LINZ. „Herr Müller, Sie haben akute Leukämie. Das zeigt sich so... und wir werden jetzt Folgendes machen...“ Auch wenn dem Arzt die Heilung seines Patienten das Wichtigste ist, wird Herr Müller vermutlich beim Wort Leukämie ausgestiegen sein. Um die patientenzentrierte Kommunikation im Gesundheitswesen auf ein neues Level zu heben, haben erstmals vier Ärzte in Linz einen Lehrgang in Gesprächsführung absolviert.

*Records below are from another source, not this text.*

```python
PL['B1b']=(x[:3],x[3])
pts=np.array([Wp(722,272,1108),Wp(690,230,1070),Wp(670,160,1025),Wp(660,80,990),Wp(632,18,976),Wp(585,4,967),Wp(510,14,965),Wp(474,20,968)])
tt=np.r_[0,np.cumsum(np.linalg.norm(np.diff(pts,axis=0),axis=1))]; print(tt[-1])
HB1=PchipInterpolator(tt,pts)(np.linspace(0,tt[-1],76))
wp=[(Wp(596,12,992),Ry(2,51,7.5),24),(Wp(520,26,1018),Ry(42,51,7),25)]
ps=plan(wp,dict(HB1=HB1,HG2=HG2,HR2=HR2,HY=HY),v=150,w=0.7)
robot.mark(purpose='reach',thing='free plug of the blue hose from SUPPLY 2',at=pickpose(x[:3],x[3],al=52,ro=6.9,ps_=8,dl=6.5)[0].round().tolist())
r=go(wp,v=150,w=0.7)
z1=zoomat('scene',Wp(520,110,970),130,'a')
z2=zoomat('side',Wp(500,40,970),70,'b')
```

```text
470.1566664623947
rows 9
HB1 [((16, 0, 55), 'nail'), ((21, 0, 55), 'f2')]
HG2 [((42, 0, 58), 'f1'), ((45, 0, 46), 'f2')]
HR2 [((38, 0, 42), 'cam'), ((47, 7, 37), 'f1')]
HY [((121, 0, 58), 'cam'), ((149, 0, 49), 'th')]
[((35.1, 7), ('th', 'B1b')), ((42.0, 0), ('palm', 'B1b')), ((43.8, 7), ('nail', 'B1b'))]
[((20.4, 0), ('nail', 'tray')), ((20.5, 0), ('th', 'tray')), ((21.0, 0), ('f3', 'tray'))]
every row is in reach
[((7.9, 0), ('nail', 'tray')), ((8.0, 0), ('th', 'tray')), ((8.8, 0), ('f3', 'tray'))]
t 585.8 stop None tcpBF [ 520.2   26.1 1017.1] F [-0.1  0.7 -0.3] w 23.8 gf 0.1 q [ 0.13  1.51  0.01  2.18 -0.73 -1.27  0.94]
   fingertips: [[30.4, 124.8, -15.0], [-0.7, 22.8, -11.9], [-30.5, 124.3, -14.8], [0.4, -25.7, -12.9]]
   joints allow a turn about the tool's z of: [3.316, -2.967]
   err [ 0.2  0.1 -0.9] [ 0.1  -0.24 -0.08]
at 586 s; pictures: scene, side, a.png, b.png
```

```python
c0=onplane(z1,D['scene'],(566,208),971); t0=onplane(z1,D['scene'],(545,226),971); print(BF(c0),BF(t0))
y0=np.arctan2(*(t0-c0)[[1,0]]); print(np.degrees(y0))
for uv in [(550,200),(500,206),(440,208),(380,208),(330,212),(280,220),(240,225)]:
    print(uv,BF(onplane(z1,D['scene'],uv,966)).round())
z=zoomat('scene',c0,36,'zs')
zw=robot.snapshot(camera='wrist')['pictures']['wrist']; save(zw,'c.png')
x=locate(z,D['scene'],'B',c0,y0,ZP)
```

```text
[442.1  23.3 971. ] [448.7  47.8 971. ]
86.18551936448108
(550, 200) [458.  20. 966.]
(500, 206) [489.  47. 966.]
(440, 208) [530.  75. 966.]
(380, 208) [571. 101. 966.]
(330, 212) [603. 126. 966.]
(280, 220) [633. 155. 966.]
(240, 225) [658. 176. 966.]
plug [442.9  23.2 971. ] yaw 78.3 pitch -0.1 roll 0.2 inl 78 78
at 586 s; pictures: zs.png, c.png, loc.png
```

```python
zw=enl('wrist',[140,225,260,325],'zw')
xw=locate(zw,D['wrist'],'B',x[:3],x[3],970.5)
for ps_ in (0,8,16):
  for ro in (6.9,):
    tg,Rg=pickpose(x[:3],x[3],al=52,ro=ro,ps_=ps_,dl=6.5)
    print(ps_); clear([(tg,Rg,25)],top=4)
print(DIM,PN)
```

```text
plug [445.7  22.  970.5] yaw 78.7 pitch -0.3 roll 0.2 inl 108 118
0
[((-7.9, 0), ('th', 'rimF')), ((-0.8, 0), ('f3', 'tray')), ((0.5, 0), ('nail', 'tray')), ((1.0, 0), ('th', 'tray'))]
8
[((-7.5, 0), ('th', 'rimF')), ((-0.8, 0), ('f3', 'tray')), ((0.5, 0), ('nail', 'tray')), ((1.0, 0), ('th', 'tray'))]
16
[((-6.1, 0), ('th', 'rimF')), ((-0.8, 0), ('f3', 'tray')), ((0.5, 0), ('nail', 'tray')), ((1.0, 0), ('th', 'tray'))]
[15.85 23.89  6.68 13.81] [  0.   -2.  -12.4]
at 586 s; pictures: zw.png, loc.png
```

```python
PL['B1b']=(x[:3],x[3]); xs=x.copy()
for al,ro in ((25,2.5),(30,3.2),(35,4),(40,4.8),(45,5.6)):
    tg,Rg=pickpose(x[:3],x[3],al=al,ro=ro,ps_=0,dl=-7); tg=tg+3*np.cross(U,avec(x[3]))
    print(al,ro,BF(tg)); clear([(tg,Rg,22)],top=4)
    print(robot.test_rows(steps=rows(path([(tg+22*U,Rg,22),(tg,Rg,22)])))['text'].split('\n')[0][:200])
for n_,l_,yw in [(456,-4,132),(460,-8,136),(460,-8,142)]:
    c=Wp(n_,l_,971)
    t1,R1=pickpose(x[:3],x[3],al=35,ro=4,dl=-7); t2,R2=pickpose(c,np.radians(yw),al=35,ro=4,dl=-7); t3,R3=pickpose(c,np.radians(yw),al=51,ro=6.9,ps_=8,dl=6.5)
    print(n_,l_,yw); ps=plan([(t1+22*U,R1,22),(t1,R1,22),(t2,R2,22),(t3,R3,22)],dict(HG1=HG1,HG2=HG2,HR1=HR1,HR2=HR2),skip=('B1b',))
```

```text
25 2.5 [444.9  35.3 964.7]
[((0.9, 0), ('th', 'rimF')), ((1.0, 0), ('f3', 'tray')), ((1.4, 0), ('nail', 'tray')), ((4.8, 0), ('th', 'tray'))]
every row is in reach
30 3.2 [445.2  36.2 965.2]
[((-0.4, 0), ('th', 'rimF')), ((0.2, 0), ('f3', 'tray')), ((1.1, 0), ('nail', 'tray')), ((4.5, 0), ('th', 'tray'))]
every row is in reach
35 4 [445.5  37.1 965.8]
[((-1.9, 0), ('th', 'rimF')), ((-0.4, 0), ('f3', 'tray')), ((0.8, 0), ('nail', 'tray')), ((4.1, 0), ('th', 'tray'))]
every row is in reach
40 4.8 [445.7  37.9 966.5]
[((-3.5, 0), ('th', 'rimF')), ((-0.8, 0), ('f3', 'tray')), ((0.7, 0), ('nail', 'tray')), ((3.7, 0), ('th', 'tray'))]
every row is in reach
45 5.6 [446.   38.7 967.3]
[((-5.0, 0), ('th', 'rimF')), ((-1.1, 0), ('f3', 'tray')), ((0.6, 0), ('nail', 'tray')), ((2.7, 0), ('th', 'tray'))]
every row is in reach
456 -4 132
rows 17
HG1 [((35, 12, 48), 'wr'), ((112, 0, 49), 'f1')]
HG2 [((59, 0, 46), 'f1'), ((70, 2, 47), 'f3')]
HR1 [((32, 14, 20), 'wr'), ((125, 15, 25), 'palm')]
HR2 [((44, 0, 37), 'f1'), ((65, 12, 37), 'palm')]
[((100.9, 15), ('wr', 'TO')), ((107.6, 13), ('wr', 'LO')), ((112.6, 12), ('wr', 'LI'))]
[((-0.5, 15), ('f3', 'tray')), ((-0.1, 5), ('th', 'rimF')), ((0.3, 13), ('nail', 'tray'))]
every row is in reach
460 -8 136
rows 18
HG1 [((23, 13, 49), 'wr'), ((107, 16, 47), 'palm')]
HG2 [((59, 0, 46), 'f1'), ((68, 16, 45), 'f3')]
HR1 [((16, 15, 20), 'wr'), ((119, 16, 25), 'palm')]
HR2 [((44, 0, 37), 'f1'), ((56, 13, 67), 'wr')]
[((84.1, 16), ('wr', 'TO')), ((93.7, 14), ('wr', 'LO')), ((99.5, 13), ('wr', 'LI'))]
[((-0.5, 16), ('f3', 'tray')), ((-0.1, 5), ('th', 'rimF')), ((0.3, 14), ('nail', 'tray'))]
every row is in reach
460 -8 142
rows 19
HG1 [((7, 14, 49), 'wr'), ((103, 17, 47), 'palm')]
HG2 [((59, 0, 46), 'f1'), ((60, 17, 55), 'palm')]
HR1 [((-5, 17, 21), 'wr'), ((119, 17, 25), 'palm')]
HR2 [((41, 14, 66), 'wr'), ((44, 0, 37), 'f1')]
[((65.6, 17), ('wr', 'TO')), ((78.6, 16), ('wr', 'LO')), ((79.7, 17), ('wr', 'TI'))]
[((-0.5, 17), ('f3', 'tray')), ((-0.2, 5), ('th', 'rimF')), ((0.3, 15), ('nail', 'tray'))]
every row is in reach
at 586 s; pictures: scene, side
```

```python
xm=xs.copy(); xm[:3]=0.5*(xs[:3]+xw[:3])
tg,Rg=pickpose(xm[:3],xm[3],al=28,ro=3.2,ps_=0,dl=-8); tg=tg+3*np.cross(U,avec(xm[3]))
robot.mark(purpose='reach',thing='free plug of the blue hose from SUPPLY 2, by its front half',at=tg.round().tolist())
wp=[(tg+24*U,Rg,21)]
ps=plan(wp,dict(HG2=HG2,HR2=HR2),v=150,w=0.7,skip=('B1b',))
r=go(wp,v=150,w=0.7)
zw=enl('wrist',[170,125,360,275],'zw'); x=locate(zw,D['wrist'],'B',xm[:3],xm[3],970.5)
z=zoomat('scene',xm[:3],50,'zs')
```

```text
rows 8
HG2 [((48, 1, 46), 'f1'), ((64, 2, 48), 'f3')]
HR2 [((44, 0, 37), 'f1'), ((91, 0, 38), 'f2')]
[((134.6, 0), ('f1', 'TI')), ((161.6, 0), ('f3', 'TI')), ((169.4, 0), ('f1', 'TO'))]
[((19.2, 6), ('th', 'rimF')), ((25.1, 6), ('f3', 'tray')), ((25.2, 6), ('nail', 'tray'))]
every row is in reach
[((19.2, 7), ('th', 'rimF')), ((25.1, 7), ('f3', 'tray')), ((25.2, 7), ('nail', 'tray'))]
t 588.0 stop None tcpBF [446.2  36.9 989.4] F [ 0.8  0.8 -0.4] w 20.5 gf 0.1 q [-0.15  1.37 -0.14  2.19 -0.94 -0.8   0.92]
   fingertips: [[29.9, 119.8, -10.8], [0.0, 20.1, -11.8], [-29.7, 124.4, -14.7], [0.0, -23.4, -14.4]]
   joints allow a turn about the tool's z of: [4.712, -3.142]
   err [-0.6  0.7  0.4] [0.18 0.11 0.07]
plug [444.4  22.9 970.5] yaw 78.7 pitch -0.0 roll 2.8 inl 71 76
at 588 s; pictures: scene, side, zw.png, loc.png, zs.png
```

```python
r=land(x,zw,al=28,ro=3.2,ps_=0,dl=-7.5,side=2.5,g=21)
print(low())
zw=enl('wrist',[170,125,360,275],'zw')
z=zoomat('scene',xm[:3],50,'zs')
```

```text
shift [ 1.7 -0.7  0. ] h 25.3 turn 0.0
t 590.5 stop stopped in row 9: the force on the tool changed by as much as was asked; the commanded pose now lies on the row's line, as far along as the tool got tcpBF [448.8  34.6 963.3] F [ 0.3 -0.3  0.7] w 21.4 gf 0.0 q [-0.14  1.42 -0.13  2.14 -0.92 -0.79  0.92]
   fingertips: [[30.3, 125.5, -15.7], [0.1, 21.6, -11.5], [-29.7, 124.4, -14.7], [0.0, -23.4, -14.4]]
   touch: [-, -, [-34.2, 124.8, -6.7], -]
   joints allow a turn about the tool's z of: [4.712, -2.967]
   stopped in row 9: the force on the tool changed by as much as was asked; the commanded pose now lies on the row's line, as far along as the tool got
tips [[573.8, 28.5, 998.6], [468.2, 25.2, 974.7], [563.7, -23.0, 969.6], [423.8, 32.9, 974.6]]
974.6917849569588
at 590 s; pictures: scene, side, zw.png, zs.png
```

Die Lösung klingt banal, ist für den Patienten aber so wichtig: Die Diagnose sacken lassen zu können. „Eine Pause von 20, 30, 40 Sekunden zu machen, bis der Patient reagiert. Denn das ist doch das Entscheidende, wie es ihm damit geht“, weiß Ansgar Weltermann. Leiter des Tumorzentrums am Ordensklinikum Linz: „Diese Pause einzuhalten, ist für uns Ärzte aber extrem schwierig, weil wir helfen wollen, aber wenn ich einfach weiter rede, würde der Patient das nicht wahrnehmen.“
Erlernbare Fertigkeiten
Neben Weltermann haben noch zwei Ärzte vom Ordensklinikum und einer von den Barmherzigen Brüdern den Trainerlehrgang von Gesundheit Österreich absolviert, um ihr Wissen auch an Kollegen weiterzugeben. Der erfahrene Onkologe ist sich sicher: „Wenn man Ärzte fragt, ob sie gut kommunizieren, werden über 90 Prozent sagen, ja natürlich, aber es ist nicht so.“ Er selbst hat erkannt, „nicht wie viel ich falsch gemacht habe, aber wo ich Potenzial habe, etwas zu verändern. Nicht weil ich nicht versuche, auf Patienten einzugehen, sondern weil mir diese Fertigkeiten gefehlt haben, Gespräche besser zu führen.“
Ein Arzt führt in seinem Leben etwa 400.000 Gespräche mit Patienten. Nicht immer sind es Bad News, oftmals versucht man nur zu erklären, warum ein Medikament einzunehmen ist. Eine Studie hat jedoch ergeben, dass ein Viertel der Patienten Schwierigkeiten hat, zu verstehen, was der Arzt sagt. Ein Drittel hat Probleme, eine Entscheidung zu treffen, wenn der Arzt Möglichkeiten aufzeigt. „Wir Ärzte neigen dazu, unsere Patienten mit Informationen zuzuschütten, ohne nachzufragen, was angekommen ist“, erklärt Weltermann: „Eine einfache Möglichkeit gegenzuchecken wäre, den Patienten zu bitten, das Gesagte in eigenen Worten noch mal wiederzugeben. Man wird Situationen erleben, wo der völlig was anderes erzählt, obwohl ich mir als Arzt dachte, dass ich das so toll erklärt habe.“ So würden allein in der Anwendung mit Medikamenten viel weniger Fehler passieren.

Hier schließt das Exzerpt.